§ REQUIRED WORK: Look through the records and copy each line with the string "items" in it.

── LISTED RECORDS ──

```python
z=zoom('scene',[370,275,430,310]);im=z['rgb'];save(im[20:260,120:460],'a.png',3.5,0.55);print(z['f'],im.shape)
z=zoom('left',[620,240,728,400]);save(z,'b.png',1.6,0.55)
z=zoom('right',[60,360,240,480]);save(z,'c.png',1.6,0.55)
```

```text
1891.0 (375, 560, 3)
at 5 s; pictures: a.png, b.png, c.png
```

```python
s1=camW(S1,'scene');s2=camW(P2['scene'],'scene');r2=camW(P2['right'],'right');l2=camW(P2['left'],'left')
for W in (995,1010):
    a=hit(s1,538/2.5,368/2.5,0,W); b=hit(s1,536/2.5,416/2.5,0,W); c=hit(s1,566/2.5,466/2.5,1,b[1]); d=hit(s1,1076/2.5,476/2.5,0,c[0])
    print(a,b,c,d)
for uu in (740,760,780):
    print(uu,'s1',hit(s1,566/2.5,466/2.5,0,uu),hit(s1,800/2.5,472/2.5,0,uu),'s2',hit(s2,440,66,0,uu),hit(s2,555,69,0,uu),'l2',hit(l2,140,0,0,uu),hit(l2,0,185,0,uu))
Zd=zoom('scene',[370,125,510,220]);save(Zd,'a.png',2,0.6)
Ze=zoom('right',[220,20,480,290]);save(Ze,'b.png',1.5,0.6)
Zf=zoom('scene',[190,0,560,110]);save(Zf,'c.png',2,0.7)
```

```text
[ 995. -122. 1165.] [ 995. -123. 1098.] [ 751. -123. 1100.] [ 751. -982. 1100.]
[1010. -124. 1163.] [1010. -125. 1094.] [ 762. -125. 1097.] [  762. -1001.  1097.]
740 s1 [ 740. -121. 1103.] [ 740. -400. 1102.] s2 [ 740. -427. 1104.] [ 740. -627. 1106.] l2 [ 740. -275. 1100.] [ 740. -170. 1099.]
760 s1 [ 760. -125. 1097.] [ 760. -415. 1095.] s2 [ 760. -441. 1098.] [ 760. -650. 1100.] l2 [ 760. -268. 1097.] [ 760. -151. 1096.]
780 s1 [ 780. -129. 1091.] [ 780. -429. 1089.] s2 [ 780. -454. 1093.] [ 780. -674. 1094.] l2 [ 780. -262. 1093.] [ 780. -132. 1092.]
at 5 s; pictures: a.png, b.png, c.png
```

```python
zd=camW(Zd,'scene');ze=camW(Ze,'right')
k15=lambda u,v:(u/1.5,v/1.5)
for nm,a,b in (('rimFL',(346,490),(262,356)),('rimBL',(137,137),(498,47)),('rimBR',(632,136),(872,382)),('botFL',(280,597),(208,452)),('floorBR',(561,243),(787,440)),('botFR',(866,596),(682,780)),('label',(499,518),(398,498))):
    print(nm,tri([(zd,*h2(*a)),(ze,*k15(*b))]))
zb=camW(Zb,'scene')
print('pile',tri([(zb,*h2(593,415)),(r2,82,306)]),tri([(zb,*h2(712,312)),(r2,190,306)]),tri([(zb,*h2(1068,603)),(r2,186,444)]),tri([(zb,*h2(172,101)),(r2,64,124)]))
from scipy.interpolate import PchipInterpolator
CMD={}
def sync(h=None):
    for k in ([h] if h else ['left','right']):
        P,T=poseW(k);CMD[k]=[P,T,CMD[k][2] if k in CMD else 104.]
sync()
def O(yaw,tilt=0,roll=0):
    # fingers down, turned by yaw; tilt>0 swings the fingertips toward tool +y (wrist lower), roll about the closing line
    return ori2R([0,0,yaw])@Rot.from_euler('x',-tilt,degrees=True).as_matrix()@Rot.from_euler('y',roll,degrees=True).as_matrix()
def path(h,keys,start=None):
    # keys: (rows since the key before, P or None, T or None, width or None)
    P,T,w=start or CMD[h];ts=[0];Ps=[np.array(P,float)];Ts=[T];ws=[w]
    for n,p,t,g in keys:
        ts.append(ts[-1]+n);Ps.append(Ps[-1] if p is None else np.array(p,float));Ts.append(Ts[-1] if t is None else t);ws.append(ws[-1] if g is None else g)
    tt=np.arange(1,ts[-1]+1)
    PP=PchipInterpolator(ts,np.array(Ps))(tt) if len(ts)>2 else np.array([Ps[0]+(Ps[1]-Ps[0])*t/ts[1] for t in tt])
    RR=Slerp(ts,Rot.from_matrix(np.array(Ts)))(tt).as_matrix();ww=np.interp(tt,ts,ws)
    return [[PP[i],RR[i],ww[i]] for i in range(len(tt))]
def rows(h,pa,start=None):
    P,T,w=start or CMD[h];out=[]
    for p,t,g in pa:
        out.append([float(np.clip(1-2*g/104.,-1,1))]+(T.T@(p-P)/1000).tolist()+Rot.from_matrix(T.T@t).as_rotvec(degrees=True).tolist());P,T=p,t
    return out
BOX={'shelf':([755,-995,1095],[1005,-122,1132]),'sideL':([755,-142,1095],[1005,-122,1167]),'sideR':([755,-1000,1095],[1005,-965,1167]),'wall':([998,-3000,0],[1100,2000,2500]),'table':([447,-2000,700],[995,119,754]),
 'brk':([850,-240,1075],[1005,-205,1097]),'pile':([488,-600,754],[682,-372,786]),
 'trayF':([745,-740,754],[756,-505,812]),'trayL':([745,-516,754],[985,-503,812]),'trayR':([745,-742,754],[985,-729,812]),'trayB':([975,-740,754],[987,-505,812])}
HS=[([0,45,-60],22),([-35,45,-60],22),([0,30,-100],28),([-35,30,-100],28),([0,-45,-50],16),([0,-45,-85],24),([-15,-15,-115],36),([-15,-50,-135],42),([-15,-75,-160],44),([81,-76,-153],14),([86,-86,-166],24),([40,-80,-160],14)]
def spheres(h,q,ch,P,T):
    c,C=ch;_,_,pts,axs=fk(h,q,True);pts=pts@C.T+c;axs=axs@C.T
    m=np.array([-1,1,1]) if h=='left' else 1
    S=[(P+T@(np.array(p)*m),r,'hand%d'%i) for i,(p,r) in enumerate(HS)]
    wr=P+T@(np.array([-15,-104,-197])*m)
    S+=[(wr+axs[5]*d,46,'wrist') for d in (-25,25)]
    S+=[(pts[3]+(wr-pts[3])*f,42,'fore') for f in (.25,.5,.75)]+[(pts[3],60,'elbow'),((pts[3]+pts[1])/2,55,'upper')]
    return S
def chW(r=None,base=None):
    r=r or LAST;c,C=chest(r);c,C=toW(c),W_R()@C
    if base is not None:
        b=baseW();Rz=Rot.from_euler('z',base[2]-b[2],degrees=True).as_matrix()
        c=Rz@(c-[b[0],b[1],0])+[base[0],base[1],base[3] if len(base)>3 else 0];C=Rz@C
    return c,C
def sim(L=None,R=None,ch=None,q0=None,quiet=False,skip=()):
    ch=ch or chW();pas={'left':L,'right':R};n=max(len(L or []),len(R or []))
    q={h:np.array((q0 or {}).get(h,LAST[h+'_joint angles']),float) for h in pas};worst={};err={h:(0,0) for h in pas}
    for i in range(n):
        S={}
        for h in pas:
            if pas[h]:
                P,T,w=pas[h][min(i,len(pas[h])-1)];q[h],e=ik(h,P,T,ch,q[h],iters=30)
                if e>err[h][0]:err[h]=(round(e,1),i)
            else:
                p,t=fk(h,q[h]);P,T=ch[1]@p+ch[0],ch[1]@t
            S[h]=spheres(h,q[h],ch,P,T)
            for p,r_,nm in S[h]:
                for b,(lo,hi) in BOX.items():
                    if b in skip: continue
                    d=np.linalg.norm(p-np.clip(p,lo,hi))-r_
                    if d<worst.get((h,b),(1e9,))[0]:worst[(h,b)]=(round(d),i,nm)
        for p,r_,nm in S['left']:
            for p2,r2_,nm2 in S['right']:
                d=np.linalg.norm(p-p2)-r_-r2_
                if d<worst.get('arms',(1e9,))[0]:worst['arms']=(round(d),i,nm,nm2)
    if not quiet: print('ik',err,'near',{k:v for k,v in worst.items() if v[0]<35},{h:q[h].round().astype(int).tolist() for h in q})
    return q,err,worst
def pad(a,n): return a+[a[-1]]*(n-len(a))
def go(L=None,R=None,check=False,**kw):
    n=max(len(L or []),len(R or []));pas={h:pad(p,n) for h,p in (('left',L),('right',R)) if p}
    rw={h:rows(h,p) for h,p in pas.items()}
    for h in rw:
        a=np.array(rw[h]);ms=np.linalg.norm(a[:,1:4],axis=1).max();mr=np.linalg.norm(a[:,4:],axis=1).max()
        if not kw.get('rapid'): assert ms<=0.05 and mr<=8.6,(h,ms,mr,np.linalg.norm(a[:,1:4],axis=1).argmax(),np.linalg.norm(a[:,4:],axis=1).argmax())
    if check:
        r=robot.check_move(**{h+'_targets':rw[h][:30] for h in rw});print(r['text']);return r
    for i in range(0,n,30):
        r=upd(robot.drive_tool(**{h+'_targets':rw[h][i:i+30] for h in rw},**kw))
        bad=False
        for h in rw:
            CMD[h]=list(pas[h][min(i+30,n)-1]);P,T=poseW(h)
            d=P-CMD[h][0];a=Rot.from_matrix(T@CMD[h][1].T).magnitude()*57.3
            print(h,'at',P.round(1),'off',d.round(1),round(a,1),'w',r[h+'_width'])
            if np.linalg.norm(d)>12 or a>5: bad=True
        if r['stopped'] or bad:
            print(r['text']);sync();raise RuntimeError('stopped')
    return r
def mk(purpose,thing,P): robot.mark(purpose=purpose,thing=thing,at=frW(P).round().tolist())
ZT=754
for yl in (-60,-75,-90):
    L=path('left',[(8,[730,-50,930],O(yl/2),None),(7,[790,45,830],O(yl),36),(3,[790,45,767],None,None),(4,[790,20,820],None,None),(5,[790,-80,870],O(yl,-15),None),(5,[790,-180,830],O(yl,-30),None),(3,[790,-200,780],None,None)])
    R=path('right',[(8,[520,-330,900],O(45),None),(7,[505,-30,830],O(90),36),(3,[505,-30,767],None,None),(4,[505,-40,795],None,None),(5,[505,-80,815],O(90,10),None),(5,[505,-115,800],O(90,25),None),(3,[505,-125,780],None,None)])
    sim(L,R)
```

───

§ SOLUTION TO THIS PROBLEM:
                for b,(lo,hi) in BOX.items():
    if not quiet: print('ik',err,'near',{k:v for k,v in worst.items() if v[0]<35},{h:q[h].round().astype(int).tolist() for h in q})
    rw={h:rows(h,p) for h,p in pas.items()}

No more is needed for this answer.